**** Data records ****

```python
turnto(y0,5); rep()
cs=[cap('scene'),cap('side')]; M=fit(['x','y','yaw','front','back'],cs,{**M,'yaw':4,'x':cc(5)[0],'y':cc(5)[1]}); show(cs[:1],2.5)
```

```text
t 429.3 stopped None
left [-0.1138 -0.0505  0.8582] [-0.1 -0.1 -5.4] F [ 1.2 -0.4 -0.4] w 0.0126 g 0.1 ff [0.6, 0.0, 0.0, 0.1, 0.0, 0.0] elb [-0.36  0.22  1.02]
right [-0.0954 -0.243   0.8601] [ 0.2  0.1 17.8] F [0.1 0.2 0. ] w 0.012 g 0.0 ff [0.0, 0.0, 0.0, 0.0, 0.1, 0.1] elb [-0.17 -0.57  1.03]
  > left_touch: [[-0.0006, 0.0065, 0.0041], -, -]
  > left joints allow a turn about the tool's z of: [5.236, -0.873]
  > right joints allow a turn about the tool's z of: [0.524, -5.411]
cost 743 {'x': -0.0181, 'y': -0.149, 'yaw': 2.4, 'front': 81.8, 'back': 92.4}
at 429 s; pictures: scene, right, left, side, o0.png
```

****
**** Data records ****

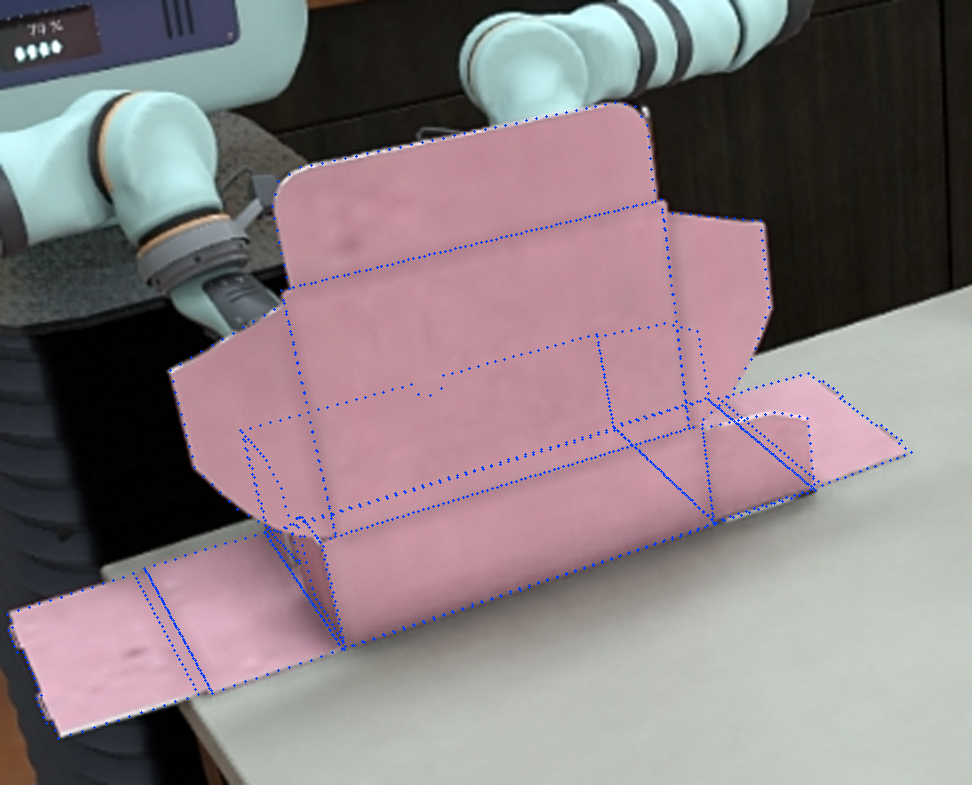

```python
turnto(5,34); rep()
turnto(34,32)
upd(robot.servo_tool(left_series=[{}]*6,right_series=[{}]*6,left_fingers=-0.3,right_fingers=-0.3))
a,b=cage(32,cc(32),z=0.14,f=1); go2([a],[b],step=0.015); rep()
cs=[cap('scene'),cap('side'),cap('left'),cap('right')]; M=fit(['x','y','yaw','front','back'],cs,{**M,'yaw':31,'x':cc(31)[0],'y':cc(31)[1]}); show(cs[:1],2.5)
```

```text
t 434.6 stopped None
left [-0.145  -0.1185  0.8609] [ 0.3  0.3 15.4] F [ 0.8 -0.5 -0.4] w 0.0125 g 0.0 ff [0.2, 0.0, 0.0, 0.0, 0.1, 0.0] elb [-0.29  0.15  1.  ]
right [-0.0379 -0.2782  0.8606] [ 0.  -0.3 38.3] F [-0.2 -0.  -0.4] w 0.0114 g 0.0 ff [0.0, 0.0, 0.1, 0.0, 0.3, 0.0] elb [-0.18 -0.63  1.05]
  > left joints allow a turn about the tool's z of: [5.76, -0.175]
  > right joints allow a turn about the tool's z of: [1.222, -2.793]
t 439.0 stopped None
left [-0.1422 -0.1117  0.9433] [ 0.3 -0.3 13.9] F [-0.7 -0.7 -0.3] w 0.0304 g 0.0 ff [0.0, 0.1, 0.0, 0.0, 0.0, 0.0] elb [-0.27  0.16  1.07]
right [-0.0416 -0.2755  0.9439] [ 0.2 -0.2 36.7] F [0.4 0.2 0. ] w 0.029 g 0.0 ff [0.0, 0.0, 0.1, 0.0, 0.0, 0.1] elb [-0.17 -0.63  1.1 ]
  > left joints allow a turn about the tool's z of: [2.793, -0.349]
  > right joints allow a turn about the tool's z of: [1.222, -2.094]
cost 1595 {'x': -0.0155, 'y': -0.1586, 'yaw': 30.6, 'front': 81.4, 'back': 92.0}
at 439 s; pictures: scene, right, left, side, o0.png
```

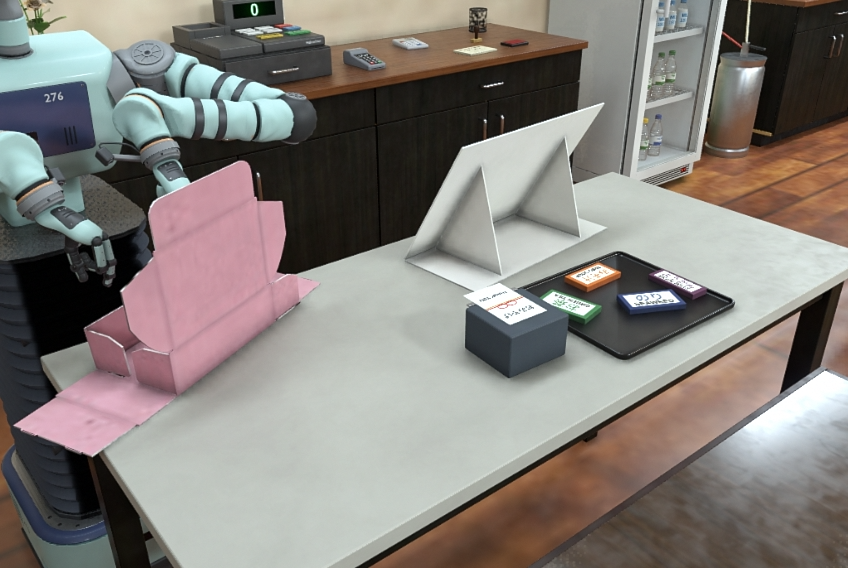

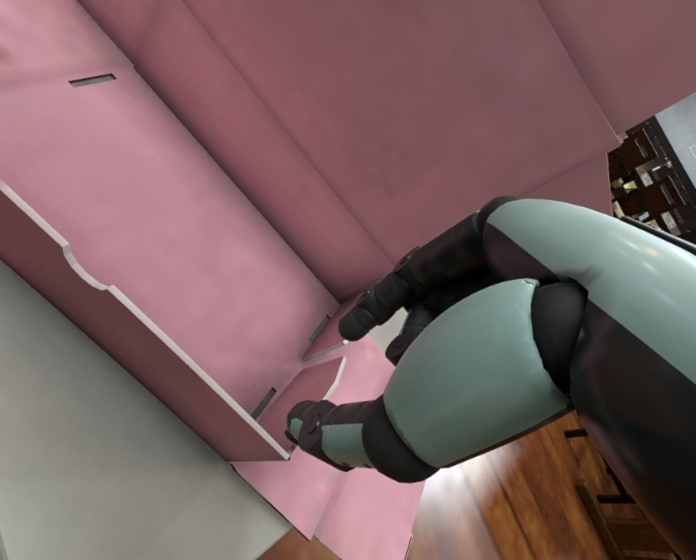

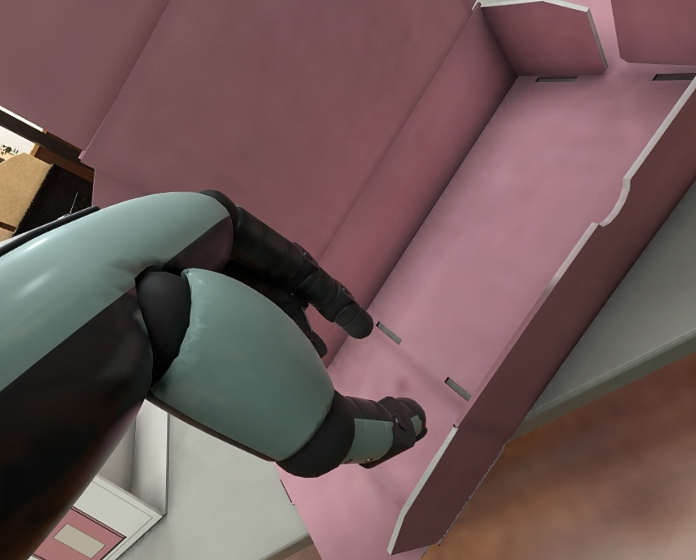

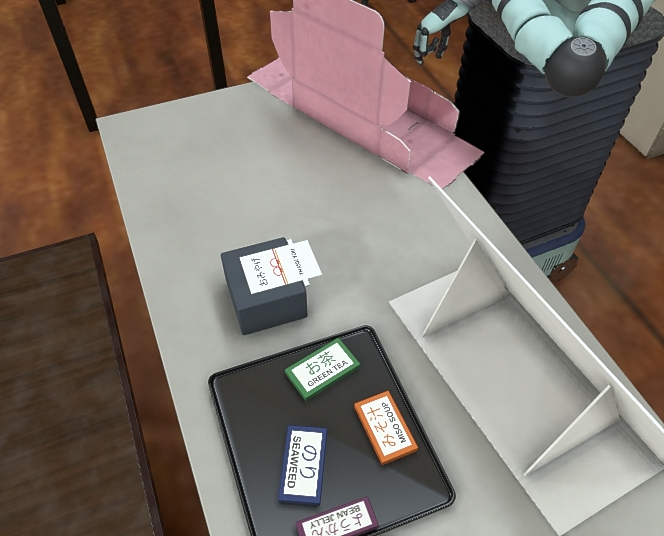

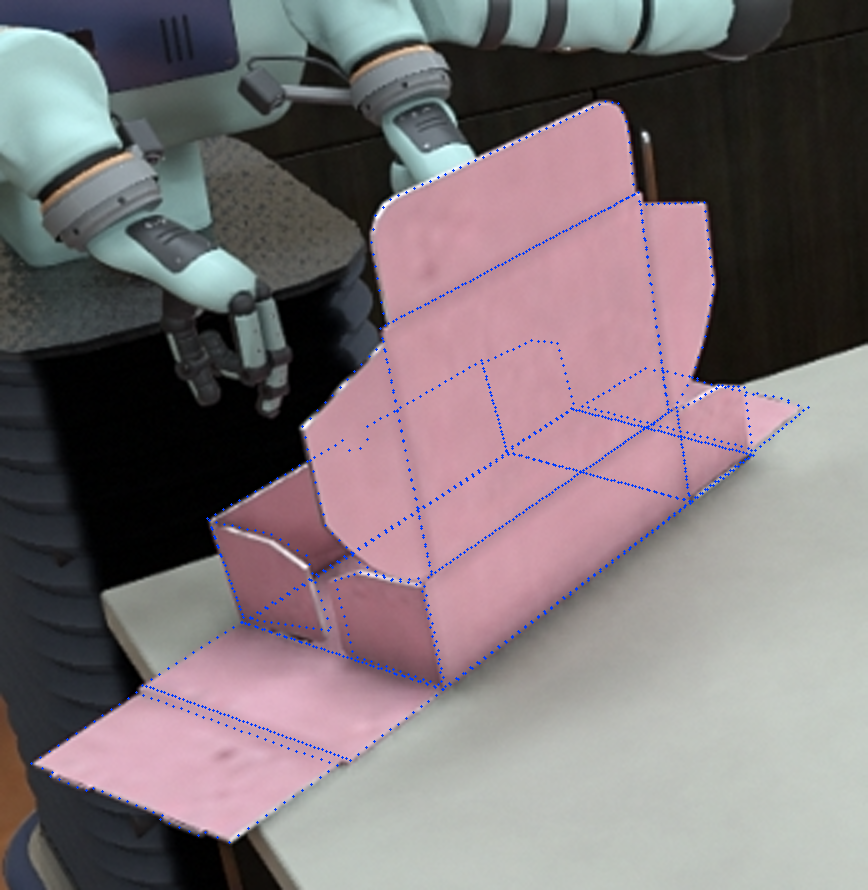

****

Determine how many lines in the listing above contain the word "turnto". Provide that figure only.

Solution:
3